Certes la notion même de changement d’usage soumis à autorisation, reste, au titre de l’article L. 631-7 du code de la construction, le passage d’un usage d’habitation à un autre usage, même si le code du tourisme autorise les maires à instaurer un régime d’autorisation pour des changements entre d’autres usage que l’habitation et les meublés de tourisme (L 324-1-1 IV bis C tourisme). Les conditions de délivrance des autorisations de changement d’usage demeurent également très proches, sauf la possibilité, pour les meublés de tourisme, d’autorisations temporaires qui peuvent être délivrées en nombre limité (Article L 631-7-1 A du CCH).  En revanche quatre innovations importantes doivent être notées.

Tout d’abord, le moment d’appréciation de l’usage d’origine qui était fixé, auparavant, au 1er janvier 1970 s’étend, aujourd’hui, sur une double période, l’une, fixe, du 1er janvier 1970 au 31 décembre 1976, l’autre, glissante, puisqu’elle concerne les 30 dernières années. Au lieu de devoir démontrer qu’un bien était à usage d’habitation au 1er janvier 1970, il suffira désormais de prouver qu’il l’a été à n’importe quel moment au cours de ces 13505 jours (hors années bissextiles) que représentent ces deux périodes. La preuve de l’absence d’habitation devient donc beaucoup plus difficile.

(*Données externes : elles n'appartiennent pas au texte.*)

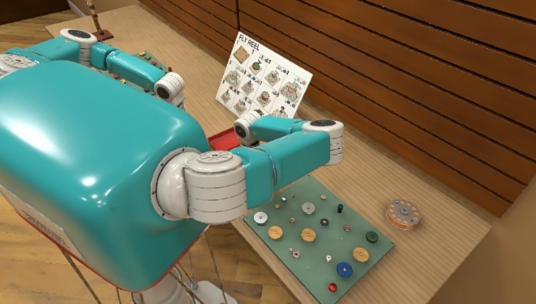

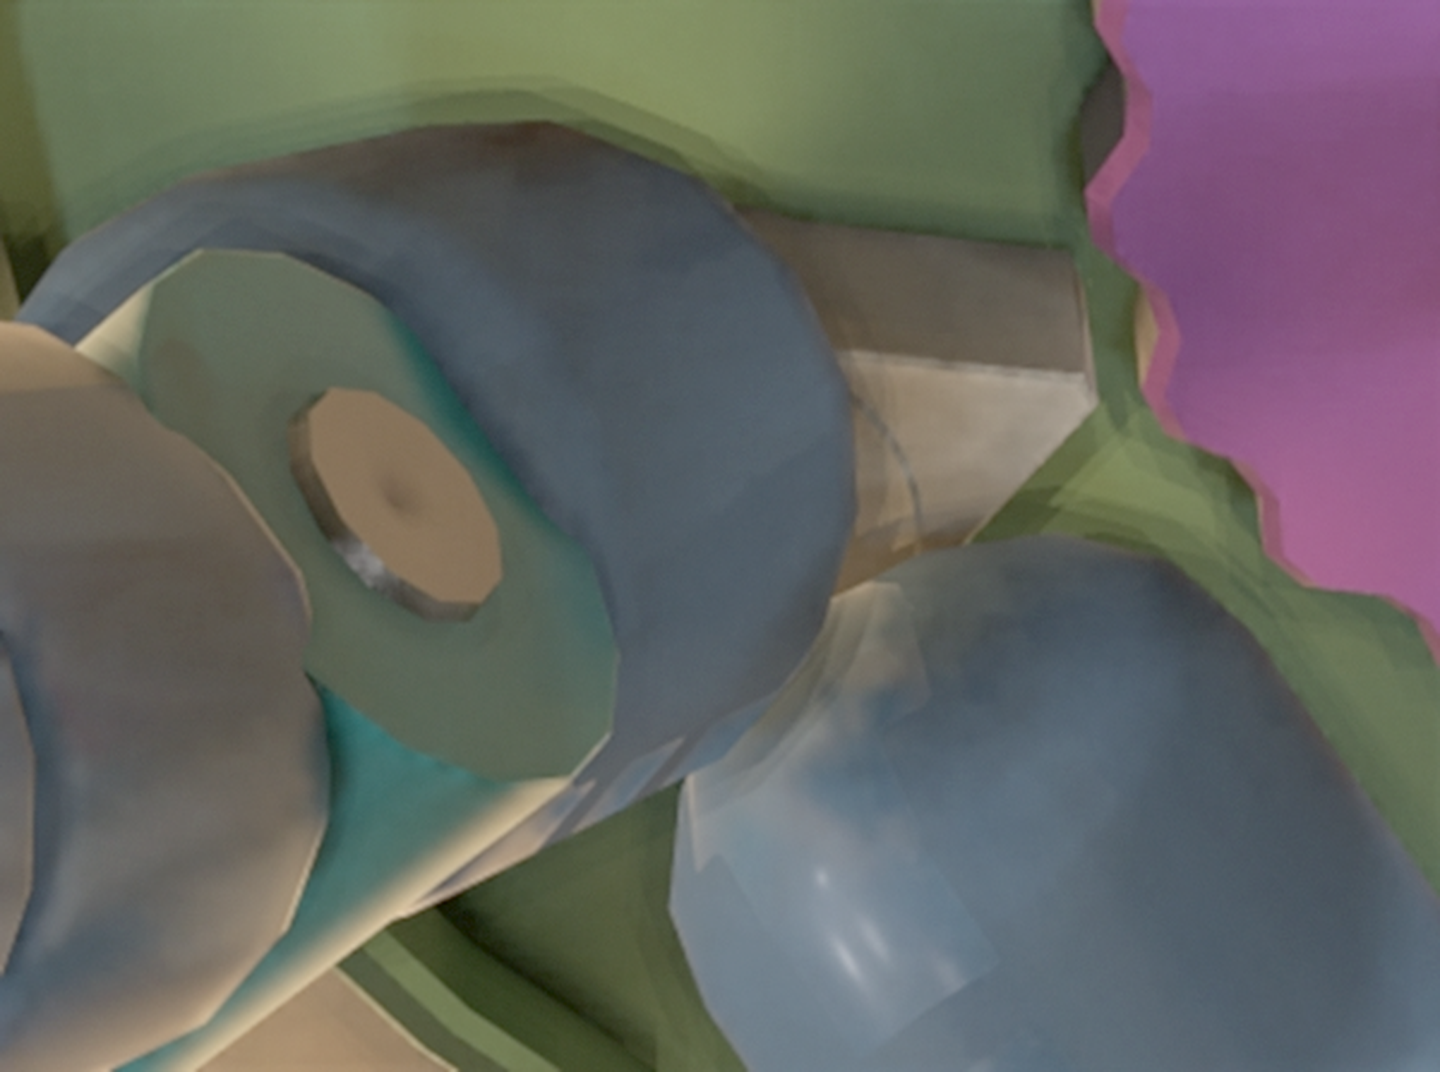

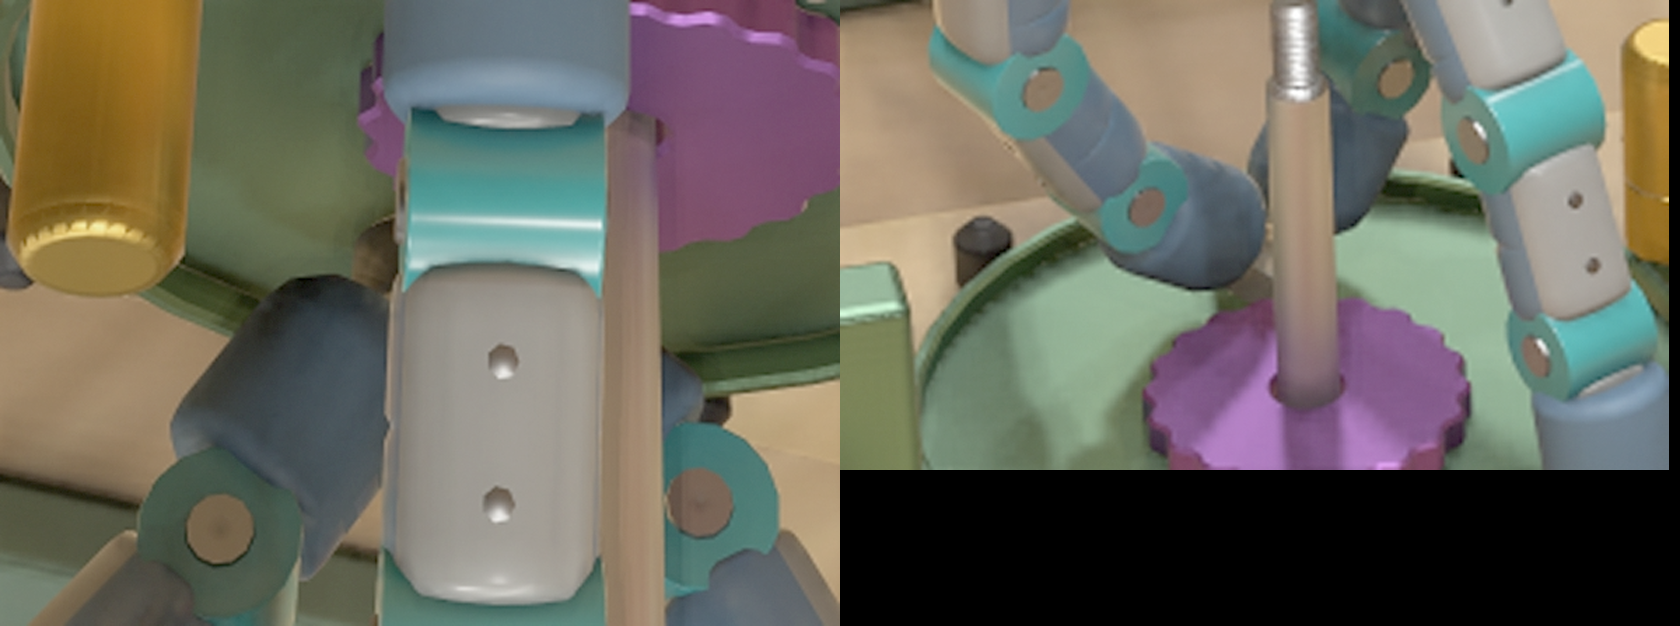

La deuxième nouveauté tient à ce que la loi précise, expressément, que le permis de construire de changement de destination ne peut désormais être considéré comme entraînant changement d’usage que s’il est accompagné d’une autorisation de changement d’usage. Tel n’était pas le cas auparavant, ce qui permettait à la pratique de considérer, souvent, que l’obtention d’un permis entrainant changement de destination modifiait également l’usage du bien. Cette nouvelle contrainte pose la question de son application dans le temps. La faire rétroagir fragiliserait la situation juridique, et donc la valorisation, de nombreux immeubles de bureaux qui pourraient se retrouver, au titre de leur usage, immeubles d’habitation. Mais, dans la mesure où est en cause l’une des conditions d’application de la sanction que constitue l’amende civile prévue par le texte, sa rétroactivité pourrait être considérée comme contraire aux principes constitutionnel d’application de la loi dans le temps des règles relatives aux sanctions.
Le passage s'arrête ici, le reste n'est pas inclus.